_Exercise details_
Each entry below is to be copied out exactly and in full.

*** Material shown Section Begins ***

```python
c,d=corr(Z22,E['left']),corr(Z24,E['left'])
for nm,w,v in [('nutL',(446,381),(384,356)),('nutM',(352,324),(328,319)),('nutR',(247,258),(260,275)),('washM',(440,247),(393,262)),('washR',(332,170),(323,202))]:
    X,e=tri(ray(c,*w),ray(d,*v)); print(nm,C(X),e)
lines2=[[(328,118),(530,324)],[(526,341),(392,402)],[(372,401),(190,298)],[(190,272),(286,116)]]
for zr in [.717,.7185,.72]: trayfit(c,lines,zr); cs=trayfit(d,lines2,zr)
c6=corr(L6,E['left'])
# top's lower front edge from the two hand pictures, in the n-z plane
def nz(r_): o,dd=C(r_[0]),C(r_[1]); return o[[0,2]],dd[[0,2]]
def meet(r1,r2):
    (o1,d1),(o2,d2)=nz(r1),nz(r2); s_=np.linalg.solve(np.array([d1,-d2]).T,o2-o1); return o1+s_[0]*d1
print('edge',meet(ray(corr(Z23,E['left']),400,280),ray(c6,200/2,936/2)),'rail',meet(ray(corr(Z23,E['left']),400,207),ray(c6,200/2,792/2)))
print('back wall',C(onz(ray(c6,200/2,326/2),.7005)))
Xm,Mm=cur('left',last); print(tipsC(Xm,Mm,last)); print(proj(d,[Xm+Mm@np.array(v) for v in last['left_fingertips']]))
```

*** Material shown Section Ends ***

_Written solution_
```python
c,d=corr(Z22,E['left']),corr(Z24,E['left'])
for nm,w,v in [('nutL',(446,381),(384,356)),('nutM',(352,324),(328,319)),('nutR',(247,258),(260,275)),('washM',(440,247),(393,262)),('washR',(332,170),(323,202))]:
    X,e=tri(ray(c,*w),ray(d,*v)); print(nm,C(X),e)
lines2=[[(328,118),(530,324)],[(526,341),(392,402)],[(372,401),(190,298)],[(190,272),(286,116)]]
for zr in [.717,.7185,.72]: trayfit(c,lines,zr); cs=trayfit(d,lines2,zr)
c6=corr(L6,E['left'])
# top's lower front edge from the two hand pictures, in the n-z plane
def nz(r_): o,dd=C(r_[0]),C(r_[1]); return o[[0,2]],dd[[0,2]]
def meet(r1,r2):
    (o1,d1),(o2,d2)=nz(r1),nz(r2); s_=np.linalg.solve(np.array([d1,-d2]).T,o2-o1); return o1+s_[0]*d1
print('edge',meet(ray(corr(Z23,E['left']),400,280),ray(c6,200/2,936/2)),'rail',meet(ray(corr(Z23,E['left']),400,207),ray(c6,200/2,792/2)))
print('back wall',C(onz(ray(c6,200/2,326/2),.7005)))
Xm,Mm=cur('left',last); print(tipsC(Xm,Mm,last)); print(proj(d,[Xm+Mm@np.array(v) for v in last['left_fingertips']]))
```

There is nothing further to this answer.